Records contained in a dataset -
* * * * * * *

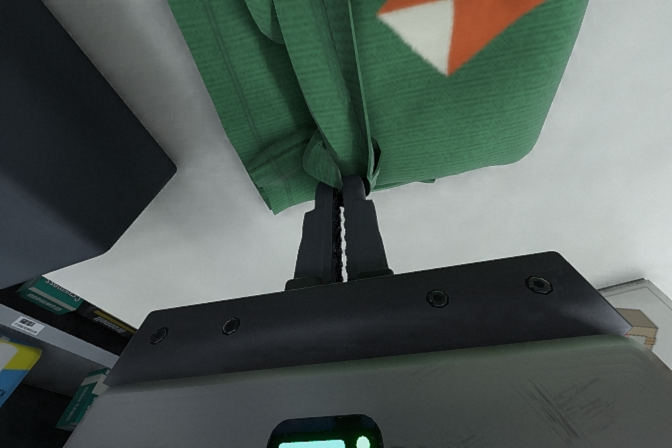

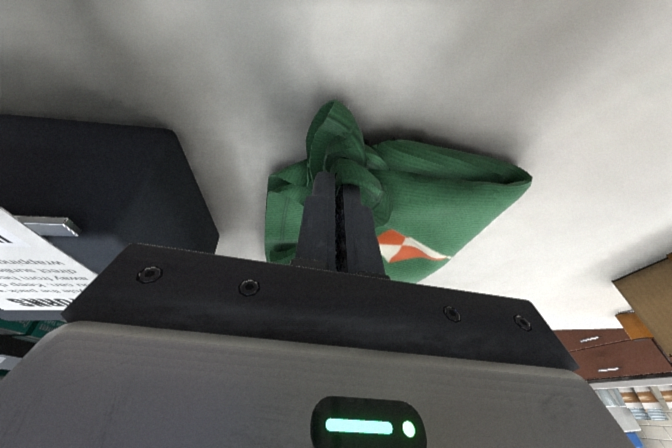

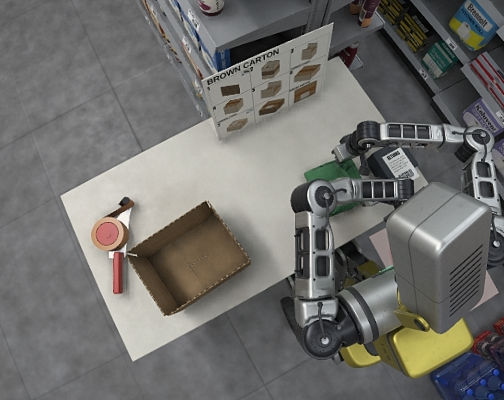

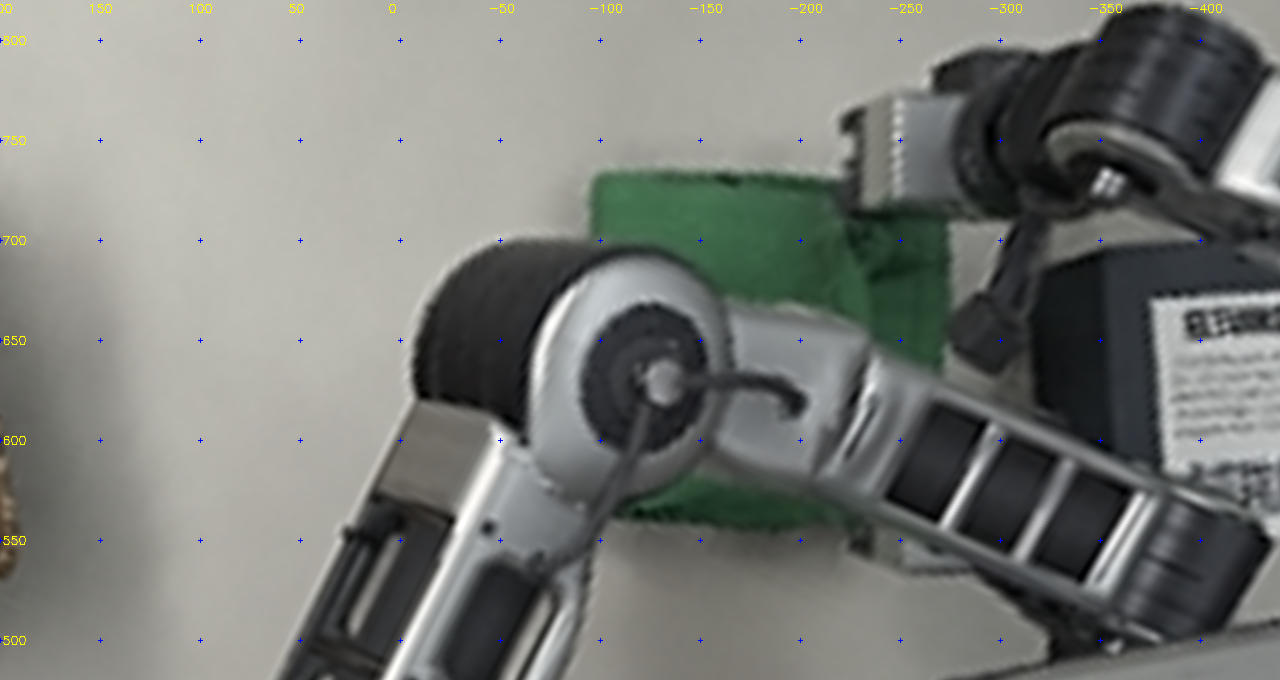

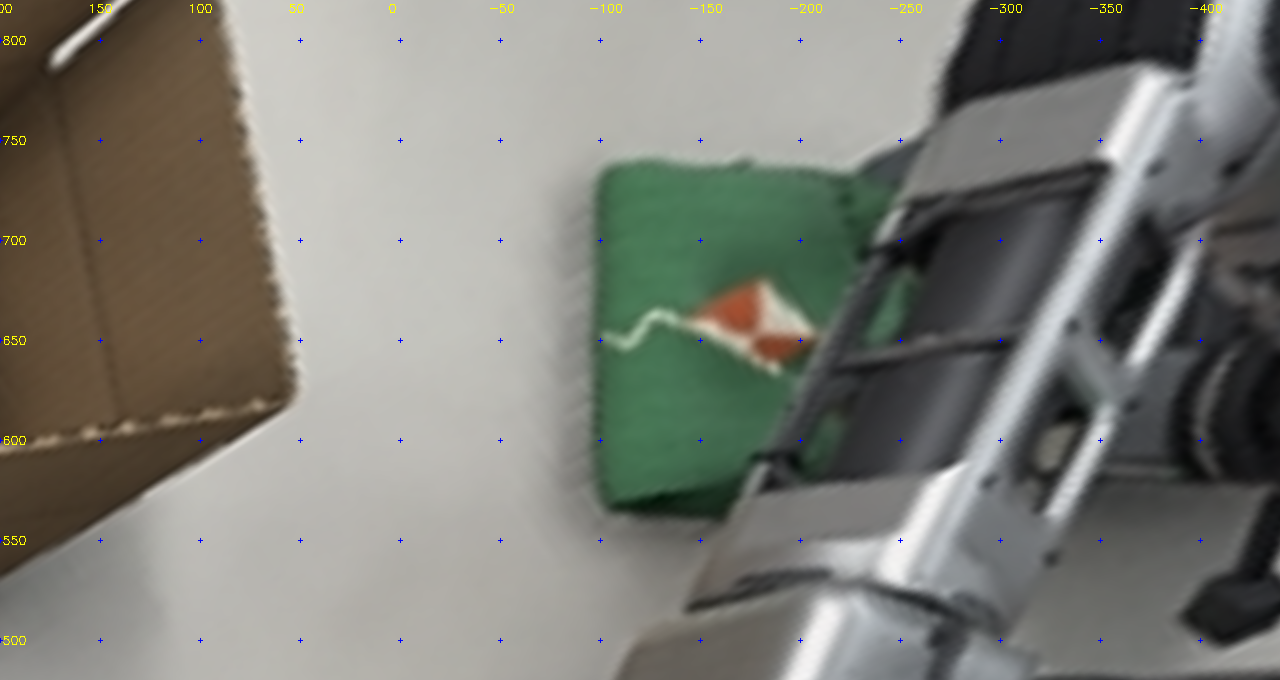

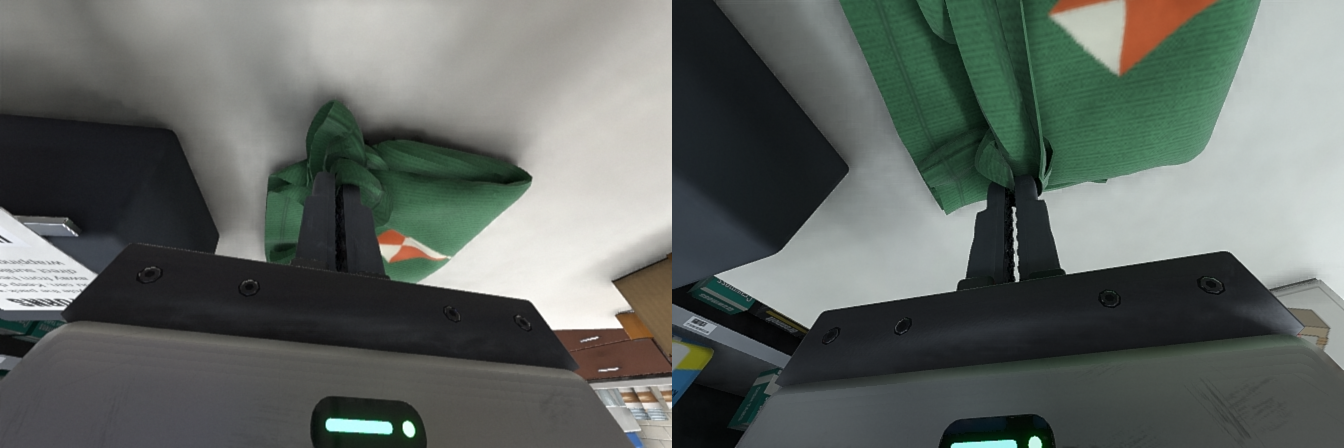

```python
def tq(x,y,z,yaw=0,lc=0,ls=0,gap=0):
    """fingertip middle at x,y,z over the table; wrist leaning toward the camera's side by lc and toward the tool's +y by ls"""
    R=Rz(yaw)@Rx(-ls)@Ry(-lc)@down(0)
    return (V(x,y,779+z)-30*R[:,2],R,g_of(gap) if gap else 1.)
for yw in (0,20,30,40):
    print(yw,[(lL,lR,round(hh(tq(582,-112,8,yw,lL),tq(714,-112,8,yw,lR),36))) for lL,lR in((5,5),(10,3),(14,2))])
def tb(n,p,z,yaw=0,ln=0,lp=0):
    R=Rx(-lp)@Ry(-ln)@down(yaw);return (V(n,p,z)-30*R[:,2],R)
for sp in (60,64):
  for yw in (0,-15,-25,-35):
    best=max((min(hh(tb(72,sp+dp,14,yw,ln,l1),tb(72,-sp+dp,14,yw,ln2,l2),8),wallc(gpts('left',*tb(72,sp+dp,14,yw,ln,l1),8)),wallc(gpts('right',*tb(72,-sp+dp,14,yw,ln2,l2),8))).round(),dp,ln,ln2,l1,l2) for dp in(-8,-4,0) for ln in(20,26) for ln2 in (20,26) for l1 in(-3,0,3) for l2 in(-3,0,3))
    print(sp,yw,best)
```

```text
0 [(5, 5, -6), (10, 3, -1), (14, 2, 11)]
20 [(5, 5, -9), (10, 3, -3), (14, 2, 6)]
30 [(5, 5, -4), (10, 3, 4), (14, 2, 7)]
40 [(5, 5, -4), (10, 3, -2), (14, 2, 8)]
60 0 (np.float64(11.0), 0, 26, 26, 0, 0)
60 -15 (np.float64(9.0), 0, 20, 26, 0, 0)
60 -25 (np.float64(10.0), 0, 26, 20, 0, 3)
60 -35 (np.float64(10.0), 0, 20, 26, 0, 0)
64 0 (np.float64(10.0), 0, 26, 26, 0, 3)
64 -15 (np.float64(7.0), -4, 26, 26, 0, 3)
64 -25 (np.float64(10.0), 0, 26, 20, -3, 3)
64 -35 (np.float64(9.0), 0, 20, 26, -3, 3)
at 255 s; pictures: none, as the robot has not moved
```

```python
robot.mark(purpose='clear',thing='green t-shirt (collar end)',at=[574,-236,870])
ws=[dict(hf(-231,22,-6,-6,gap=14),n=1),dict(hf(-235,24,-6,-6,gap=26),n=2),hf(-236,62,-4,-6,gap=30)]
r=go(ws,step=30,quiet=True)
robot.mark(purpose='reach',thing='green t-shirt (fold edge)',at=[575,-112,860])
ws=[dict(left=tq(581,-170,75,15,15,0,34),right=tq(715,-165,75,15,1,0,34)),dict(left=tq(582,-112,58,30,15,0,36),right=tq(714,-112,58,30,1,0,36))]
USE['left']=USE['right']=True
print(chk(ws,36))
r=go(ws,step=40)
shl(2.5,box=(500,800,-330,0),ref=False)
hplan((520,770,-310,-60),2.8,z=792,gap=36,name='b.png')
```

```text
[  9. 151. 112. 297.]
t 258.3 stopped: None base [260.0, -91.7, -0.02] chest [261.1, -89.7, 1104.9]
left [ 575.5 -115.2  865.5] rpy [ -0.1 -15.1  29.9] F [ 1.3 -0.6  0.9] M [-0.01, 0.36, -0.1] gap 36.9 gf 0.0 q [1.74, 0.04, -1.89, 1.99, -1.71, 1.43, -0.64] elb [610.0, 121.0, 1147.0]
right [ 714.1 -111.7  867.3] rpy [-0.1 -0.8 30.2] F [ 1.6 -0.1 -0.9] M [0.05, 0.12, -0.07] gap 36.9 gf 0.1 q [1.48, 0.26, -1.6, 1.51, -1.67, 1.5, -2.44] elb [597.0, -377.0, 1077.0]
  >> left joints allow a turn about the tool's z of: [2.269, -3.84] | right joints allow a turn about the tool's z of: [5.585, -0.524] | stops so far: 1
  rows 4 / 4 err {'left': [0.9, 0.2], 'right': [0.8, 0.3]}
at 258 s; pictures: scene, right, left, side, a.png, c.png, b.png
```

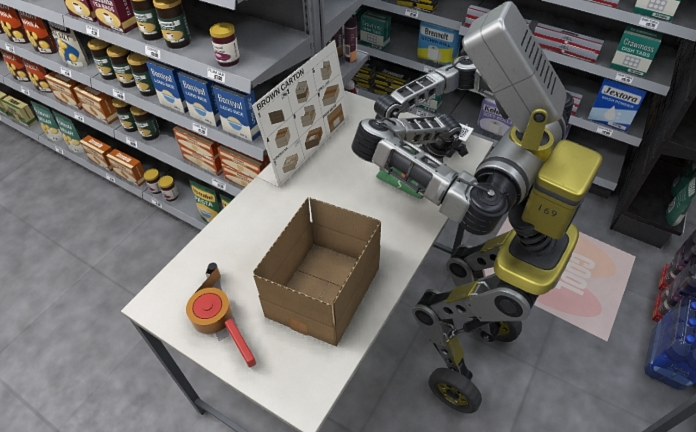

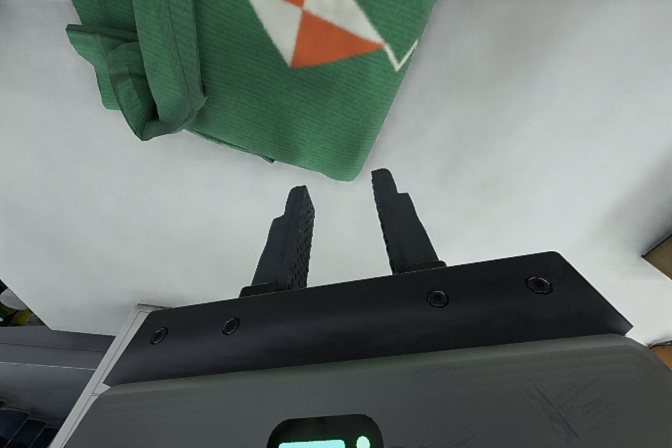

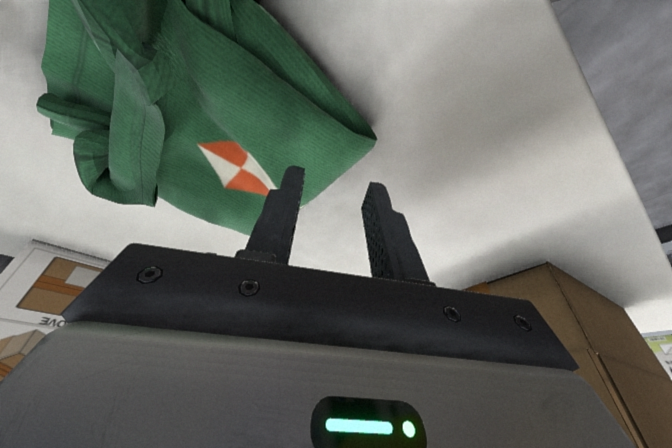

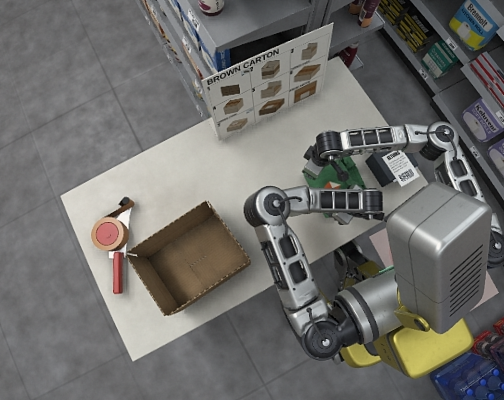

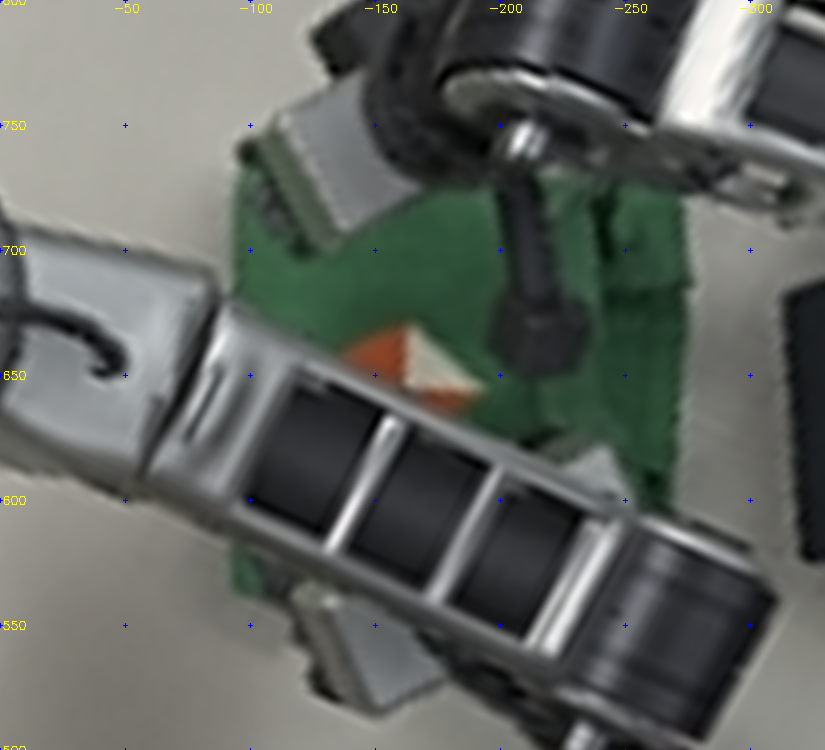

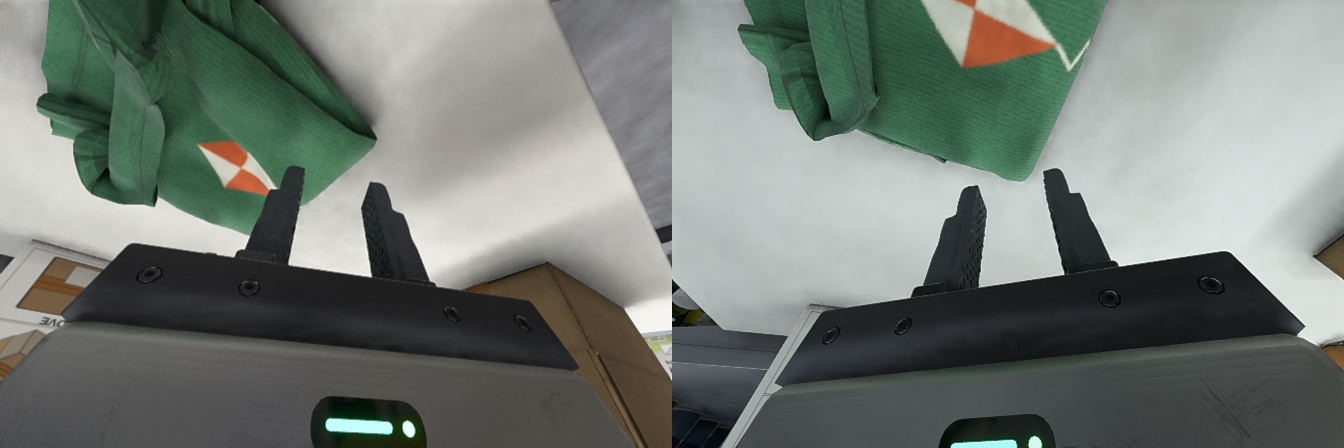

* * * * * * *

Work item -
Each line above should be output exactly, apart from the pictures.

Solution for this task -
```python
def tq(x,y,z,yaw=0,lc=0,ls=0,gap=0):
    """fingertip middle at x,y,z over the table; wrist leaning toward the camera's side by lc and toward the tool's +y by ls"""
    R=Rz(yaw)@Rx(-ls)@Ry(-lc)@down(0)
    return (V(x,y,779+z)-30*R[:,2],R,g_of(gap) if gap else 1.)
for yw in (0,20,30,40):
    print(yw,[(lL,lR,round(hh(tq(582,-112,8,yw,lL),tq(714,-112,8,yw,lR),36))) for lL,lR in((5,5),(10,3),(14,2))])
def tb(n,p,z,yaw=0,ln=0,lp=0):
    R=Rx(-lp)@Ry(-ln)@down(yaw);return (V(n,p,z)-30*R[:,2],R)
for sp in (60,64):
  for yw in (0,-15,-25,-35):
    best=max((min(hh(tb(72,sp+dp,14,yw,ln,l1),tb(72,-sp+dp,14,yw,ln2,l2),8),wallc(gpts('left',*tb(72,sp+dp,14,yw,ln,l1),8)),wallc(gpts('right',*tb(72,-sp+dp,14,yw,ln2,l2),8))).round(),dp,ln,ln2,l1,l2) for dp in(-8,-4,0) for ln in(20,26) for ln2 in (20,26) for l1 in(-3,0,3) for l2 in(-3,0,3))
    print(sp,yw,best)
```

```text
0 [(5, 5, -6), (10, 3, -1), (14, 2, 11)]
20 [(5, 5, -9), (10, 3, -3), (14, 2, 6)]
30 [(5, 5, -4), (10, 3, 4), (14, 2, 7)]
40 [(5, 5, -4), (10, 3, -2), (14, 2, 8)]
60 0 (np.float64(11.0), 0, 26, 26, 0, 0)
60 -15 (np.float64(9.0), 0, 20, 26, 0, 0)
60 -25 (np.float64(10.0), 0, 26, 20, 0, 3)
60 -35 (np.float64(10.0), 0, 20, 26, 0, 0)
64 0 (np.float64(10.0), 0, 26, 26, 0, 3)
64 -15 (np.float64(7.0), -4, 26, 26, 0, 3)
64 -25 (np.float64(10.0), 0, 26, 20, -3, 3)
64 -35 (np.float64(9.0), 0, 20, 26, -3, 3)
at 255 s; pictures: none, as the robot has not moved
```

```python
robot.mark(purpose='clear',thing='green t-shirt (collar end)',at=[574,-236,870])
ws=[dict(hf(-231,22,-6,-6,gap=14),n=1),dict(hf(-235,24,-6,-6,gap=26),n=2),hf(-236,62,-4,-6,gap=30)]
r=go(ws,step=30,quiet=True)
robot.mark(purpose='reach',thing='green t-shirt (fold edge)',at=[575,-112,860])
ws=[dict(left=tq(581,-170,75,15,15,0,34),right=tq(715,-165,75,15,1,0,34)),dict(left=tq(582,-112,58,30,15,0,36),right=tq(714,-112,58,30,1,0,36))]
USE['left']=USE['right']=True
print(chk(ws,36))
r=go(ws,step=40)
shl(2.5,box=(500,800,-330,0),ref=False)
hplan((520,770,-310,-60),2.8,z=792,gap=36,name='b.png')
```

```text
[  9. 151. 112. 297.]
t 258.3 stopped: None base [260.0, -91.7, -0.02] chest [261.1, -89.7, 1104.9]
left [ 575.5 -115.2  865.5] rpy [ -0.1 -15.1  29.9] F [ 1.3 -0.6  0.9] M [-0.01, 0.36, -0.1] gap 36.9 gf 0.0 q [1.74, 0.04, -1.89, 1.99, -1.71, 1.43, -0.64] elb [610.0, 121.0, 1147.0]
right [ 714.1 -111.7  867.3] rpy [-0.1 -0.8 30.2] F [ 1.6 -0.1 -0.9] M [0.05, 0.12, -0.07] gap 36.9 gf 0.1 q [1.48, 0.26, -1.6, 1.51, -1.67, 1.5, -2.44] elb [597.0, -377.0, 1077.0]
  >> left joints allow a turn about the tool's z of: [2.269, -3.84] | right joints allow a turn about the tool's z of: [5.585, -0.524] | stops so far: 1
  rows 4 / 4 err {'left': [0.9, 0.2], 'right': [0.8, 0.3]}
at 258 s; pictures: scene, right, left, side, a.png, c.png, b.png
```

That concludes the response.